Według pierwotnych informacji EMA, skuteczność tej ostatniej jest najmniejsza, a wynosi 59,5 proc., czyli o tyle mniej osób zachorowało w grupie zaszczepionych w porównaniu z grupą kontrolną, dostającą placebo.

AstraZeneca w komunikacie prasowym podkreślała, że dwa tygodnie po podaniu drugiej dawki nikt z zaszczepionych nie zachorował ciężko ani nie był hospitalizowany. A prezes firmy zapewniał: – Nasza szczepionka daje 100 proc. ochrony przed ciężkim przebiegiem COVID i hospitalizacją.

Ale te informacje nie dotarły zdaje się do wszystkich. ZNP zamierza zebrać najważniejsze potwierdzone dane na temat szczepionki AstraZeneca i opublikować je na stronie. – Żeby nikt nie musiał zastanawiać się czy woli Maybacha czy BMW, bo takie porównania też się pojawiały – mówi rzeczniczka ZNP, nawiązując do słów profesora Horbana, głównego doradcy premiera ws. walki z covid-19. Ten z kolei powołał się na porównanie wirusologa dr Tomasza Dzieciątkowskiego.

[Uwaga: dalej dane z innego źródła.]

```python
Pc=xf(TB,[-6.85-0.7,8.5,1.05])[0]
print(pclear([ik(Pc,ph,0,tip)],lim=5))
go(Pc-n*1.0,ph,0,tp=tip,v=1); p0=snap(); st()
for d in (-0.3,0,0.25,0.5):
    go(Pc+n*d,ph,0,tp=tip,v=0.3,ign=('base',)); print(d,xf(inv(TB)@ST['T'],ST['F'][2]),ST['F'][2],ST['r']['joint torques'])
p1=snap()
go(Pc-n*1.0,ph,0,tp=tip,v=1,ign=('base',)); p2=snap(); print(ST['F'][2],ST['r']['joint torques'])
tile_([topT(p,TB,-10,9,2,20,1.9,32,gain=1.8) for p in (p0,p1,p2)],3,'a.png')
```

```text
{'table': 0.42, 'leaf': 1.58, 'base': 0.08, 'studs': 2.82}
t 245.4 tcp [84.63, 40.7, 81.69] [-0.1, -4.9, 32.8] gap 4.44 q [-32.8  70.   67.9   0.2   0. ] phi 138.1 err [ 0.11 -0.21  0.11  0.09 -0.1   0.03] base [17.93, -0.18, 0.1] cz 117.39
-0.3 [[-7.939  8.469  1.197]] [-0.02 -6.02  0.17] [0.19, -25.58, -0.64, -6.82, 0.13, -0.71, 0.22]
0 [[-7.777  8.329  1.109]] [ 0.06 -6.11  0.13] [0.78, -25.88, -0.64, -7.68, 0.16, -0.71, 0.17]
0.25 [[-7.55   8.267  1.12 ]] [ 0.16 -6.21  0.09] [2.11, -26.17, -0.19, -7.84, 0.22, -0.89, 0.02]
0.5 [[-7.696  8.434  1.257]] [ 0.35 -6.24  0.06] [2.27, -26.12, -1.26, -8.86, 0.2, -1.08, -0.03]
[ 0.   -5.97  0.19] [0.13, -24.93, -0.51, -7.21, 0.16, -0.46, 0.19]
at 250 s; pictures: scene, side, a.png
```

Wirusolog z Warszawskiego Uniwersytetu Medycznego, zapewnia, że każda z dopuszczonych szczepionek przeciw covid-19 jest bezpieczna, ta AstryZeneki również, choć jej skuteczność jest najniższa.

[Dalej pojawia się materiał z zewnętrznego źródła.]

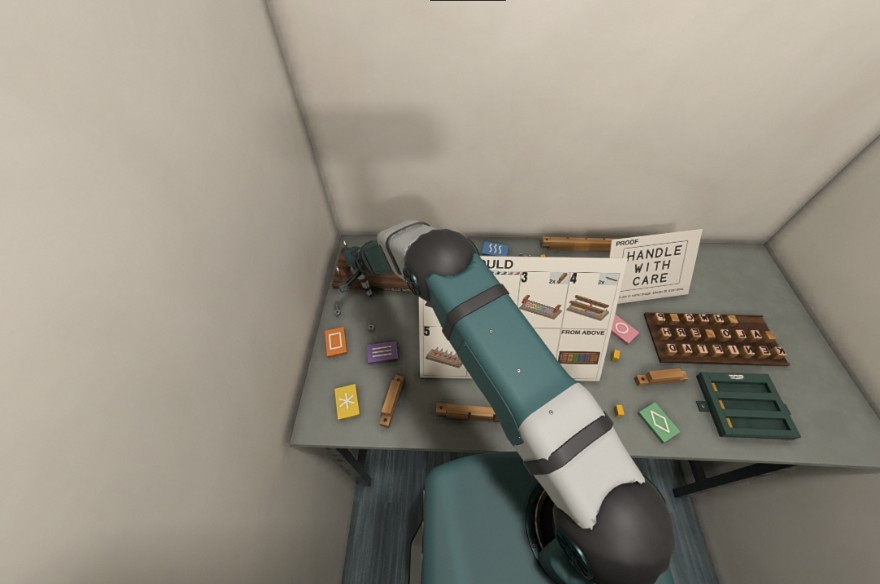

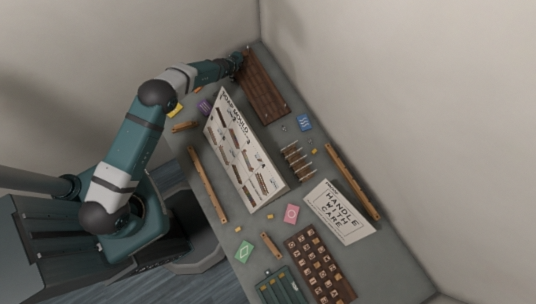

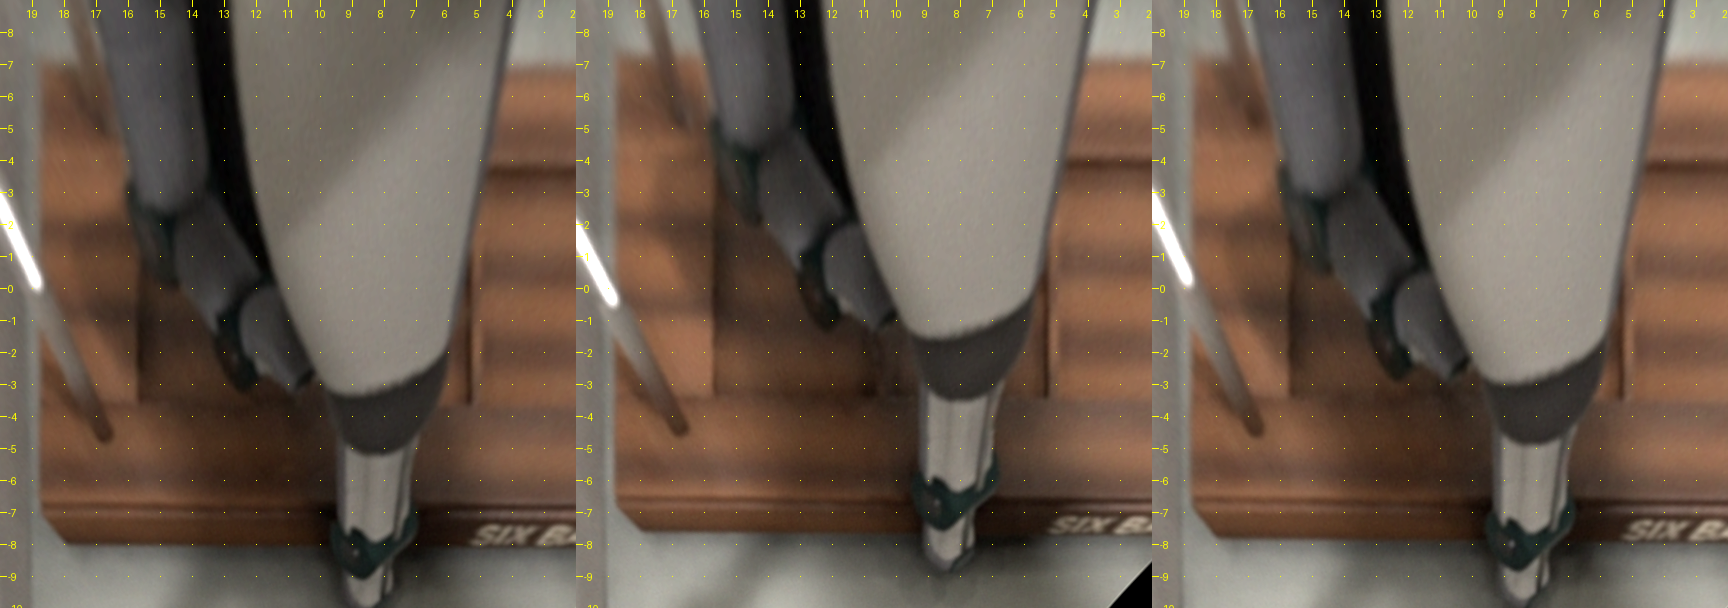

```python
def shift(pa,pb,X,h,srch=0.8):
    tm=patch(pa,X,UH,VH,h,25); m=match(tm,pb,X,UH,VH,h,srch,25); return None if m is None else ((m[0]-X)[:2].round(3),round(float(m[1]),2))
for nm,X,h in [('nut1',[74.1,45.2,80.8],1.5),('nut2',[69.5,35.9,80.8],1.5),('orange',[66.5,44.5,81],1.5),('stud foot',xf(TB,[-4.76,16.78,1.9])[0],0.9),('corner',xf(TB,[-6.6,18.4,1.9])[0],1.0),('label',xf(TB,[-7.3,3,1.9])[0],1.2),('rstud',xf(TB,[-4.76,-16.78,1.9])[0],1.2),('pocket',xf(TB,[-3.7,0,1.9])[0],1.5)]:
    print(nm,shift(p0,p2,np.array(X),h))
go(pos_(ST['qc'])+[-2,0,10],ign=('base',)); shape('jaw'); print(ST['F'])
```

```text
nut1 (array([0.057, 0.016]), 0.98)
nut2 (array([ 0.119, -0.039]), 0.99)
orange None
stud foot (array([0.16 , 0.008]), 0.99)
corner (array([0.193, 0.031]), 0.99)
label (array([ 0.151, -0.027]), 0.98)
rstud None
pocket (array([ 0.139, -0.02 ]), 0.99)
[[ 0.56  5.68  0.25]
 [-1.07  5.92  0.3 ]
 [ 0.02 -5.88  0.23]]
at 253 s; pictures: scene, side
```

– Szczepionka przeciwko grypie sezonowej ma 60 proc. skuteczność, a nikt nie mówi, że nie należy się nią szczepić. Szczepionka przeciwko gruźlicy zabezpiecza w 60 proc. przeciwko formie płucnej, a przecież przez cały czas ją wykorzystujemy. Są państwa w Unii Europejskiej, które zamówiły wyłącznie szczepionkę AstryZeneki, jak np. Holandia. I tam nie ma tak absurdalnej dyskusji jak teraz w Polsce – zauważa dr Tomasz Dzieciątkowski.

Wirusolog podkreśla także, że przez cały czas na temat dostępnych w Polsce szczepionek wypływają nowe dane.

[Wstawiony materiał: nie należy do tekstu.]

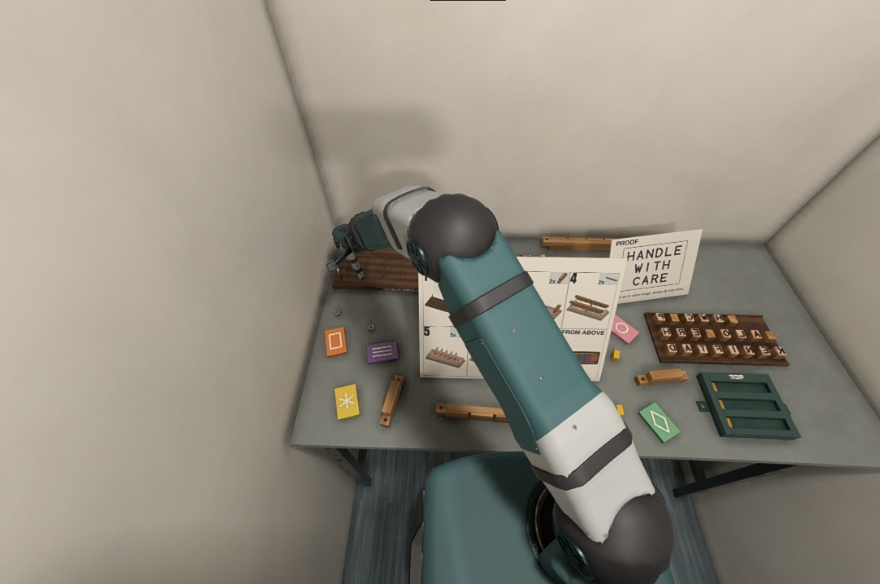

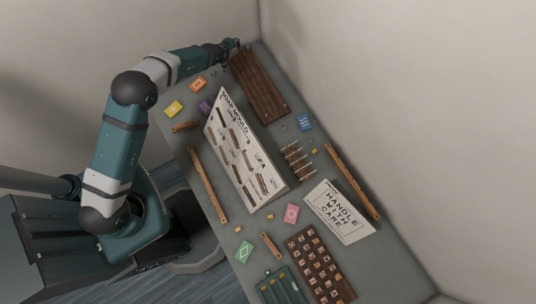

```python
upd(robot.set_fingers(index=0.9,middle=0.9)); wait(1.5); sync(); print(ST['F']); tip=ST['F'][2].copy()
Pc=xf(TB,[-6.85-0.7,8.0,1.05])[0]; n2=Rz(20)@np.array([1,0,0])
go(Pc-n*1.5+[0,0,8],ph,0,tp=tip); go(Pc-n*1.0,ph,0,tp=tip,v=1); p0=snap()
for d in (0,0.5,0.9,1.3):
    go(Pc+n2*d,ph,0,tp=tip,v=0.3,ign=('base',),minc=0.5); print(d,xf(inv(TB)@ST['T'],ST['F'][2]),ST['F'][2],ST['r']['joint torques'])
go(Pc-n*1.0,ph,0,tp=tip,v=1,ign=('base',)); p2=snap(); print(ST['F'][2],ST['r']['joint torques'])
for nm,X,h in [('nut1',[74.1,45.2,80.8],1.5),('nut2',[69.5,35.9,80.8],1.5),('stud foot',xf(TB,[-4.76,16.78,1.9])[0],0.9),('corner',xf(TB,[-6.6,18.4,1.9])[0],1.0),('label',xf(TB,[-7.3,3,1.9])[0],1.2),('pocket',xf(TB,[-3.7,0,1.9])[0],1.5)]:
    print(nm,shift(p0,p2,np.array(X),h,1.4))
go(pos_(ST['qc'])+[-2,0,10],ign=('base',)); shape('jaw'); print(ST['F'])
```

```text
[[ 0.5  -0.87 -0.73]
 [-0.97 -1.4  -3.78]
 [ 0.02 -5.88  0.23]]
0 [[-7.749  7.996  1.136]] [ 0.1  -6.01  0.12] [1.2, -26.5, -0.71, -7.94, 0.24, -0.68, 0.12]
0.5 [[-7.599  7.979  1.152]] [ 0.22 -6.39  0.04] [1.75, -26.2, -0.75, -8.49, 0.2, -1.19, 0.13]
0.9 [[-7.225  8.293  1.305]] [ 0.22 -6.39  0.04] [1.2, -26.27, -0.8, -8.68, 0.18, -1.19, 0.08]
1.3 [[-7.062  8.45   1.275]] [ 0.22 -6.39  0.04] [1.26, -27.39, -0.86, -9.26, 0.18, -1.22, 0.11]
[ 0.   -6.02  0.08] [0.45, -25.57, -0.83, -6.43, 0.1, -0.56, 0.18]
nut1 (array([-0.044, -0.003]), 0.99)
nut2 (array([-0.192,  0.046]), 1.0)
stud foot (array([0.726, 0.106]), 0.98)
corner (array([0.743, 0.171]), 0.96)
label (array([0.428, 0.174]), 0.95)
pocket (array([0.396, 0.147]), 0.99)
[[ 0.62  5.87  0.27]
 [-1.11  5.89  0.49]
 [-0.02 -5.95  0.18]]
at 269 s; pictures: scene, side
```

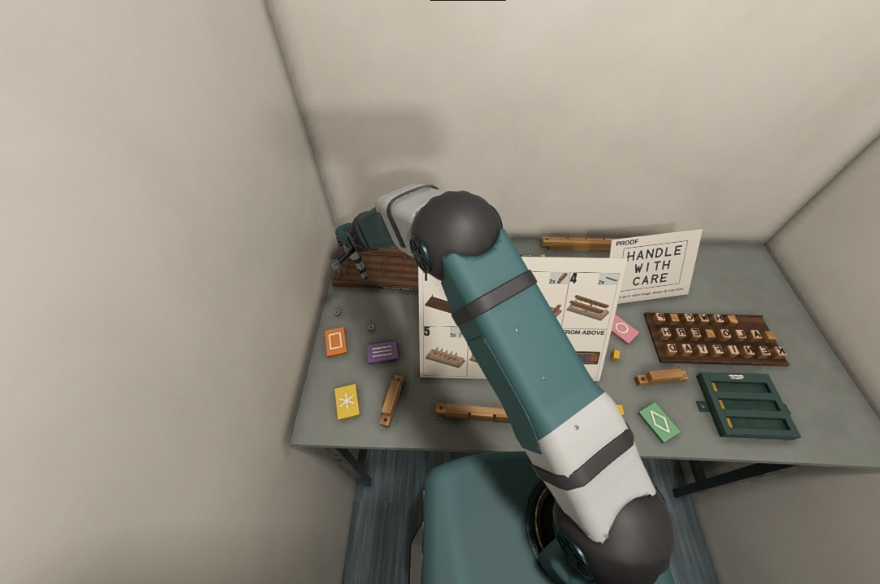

– Europejska Agencja Leków początkowo trochę zaniżyła nazwijmy to "wyniki" AstryZeneki, mówiąc o 60 czy 60 kilku procentach jej skuteczności. W tej chwili jest publikacja, która ma się ukazać na łamach "The Lancet", z której wynika, że pierwsza dawka AstraZeneca ma działać mniej więcej w 76 proc., a podanie drugiej dawki podbija to do 82-83 proc. – zaznacza dr Dzieciątkowski.

Wątpliwości budził także fakt, że szczepionka tej firmy ma być podana wyłącznie osobom w wieku od 18 do 60. roku życia, nie starszym. – Wynika to z tego, że osoby powyżej 65 roku życia w grupie badanej AstraZeneca stanowiły mniej niż 8 proc. W związku z tym nie ma jednoznacznych wyników dla tej grupy i to jest zupełnie inna para kaloszy – stwierdza dr Dzieciątkowski.

Na koniec wirusolog zaznacza: – Witamy w polskiej rzeczywistości, gdzie mamy teraz kolejnych 38 mln specjalistów od badań klinicznych i farmakologii. Ludzie powinni zająć się swoją robotą, a nie czytać – czasami sztucznie medialnie nakręcane – bzdury, bo później mamy właśnie tego rodzaju zupełnie niepotrzebne dysputy.